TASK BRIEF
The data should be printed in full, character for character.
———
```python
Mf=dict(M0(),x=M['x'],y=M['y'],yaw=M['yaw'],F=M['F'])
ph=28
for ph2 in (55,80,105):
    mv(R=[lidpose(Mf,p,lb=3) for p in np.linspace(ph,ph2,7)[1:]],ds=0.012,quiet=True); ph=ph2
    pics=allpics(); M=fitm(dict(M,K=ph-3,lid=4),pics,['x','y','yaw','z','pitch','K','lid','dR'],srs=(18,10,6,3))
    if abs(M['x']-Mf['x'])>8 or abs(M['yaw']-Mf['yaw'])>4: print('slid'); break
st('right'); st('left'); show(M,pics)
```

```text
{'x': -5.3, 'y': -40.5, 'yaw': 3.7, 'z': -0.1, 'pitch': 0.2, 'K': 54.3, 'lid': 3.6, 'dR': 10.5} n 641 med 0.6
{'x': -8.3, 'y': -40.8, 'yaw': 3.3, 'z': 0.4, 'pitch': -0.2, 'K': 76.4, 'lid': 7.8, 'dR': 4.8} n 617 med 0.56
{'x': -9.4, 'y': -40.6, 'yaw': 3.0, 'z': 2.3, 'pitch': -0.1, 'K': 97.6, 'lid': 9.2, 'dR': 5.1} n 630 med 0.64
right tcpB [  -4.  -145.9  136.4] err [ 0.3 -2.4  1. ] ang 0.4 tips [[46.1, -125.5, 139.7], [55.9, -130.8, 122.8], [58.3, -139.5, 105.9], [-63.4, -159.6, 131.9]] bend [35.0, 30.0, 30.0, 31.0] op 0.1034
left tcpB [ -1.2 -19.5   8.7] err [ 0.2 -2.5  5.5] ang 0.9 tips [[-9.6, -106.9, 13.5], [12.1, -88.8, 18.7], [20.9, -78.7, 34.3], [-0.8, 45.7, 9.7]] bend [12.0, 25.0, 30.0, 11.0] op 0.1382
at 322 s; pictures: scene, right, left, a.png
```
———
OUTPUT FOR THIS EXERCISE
```python
Mf=dict(M0(),x=M['x'],y=M['y'],yaw=M['yaw'],F=M['F'])
ph=28
for ph2 in (55,80,105):
    mv(R=[lidpose(Mf,p,lb=3) for p in np.linspace(ph,ph2,7)[1:]],ds=0.012,quiet=True); ph=ph2
    pics=allpics(); M=fitm(dict(M,K=ph-3,lid=4),pics,['x','y','yaw','z','pitch','K','lid','dR'],srs=(18,10,6,3))
    if abs(M['x']-Mf['x'])>8 or abs(M['yaw']-Mf['yaw'])>4: print('slid'); break
st('right'); st('left'); show(M,pics)
```

```text
{'x': -5.3, 'y': -40.5, 'yaw': 3.7, 'z': -0.1, 'pitch': 0.2, 'K': 54.3, 'lid': 3.6, 'dR': 10.5} n 641 med 0.6
{'x': -8.3, 'y': -40.8, 'yaw': 3.3, 'z': 0.4, 'pitch': -0.2, 'K': 76.4, 'lid': 7.8, 'dR': 4.8} n 617 med 0.56
{'x': -9.4, 'y': -40.6, 'yaw': 3.0, 'z': 2.3, 'pitch': -0.1, 'K': 97.6, 'lid': 9.2, 'dR': 5.1} n 630 med 0.64
right tcpB [  -4.  -145.9  136.4] err [ 0.3 -2.4  1. ] ang 0.4 tips [[46.1, -125.5, 139.7], [55.9, -130.8, 122.8], [58.3, -139.5, 105.9], [-63.4, -159.6, 131.9]] bend [35.0, 30.0, 30.0, 31.0] op 0.1034
left tcpB [ -1.2 -19.5   8.7] err [ 0.2 -2.5  5.5] ang 0.9 tips [[-9.6, -106.9, 13.5], [12.1, -88.8, 18.7], [20.9, -78.7, 34.3], [-0.8, 45.7, 9.7]] bend [12.0, 25.0, 30.0, 11.0] op 0.1382
at 322 s; pictures: scene, right, left, a.png
```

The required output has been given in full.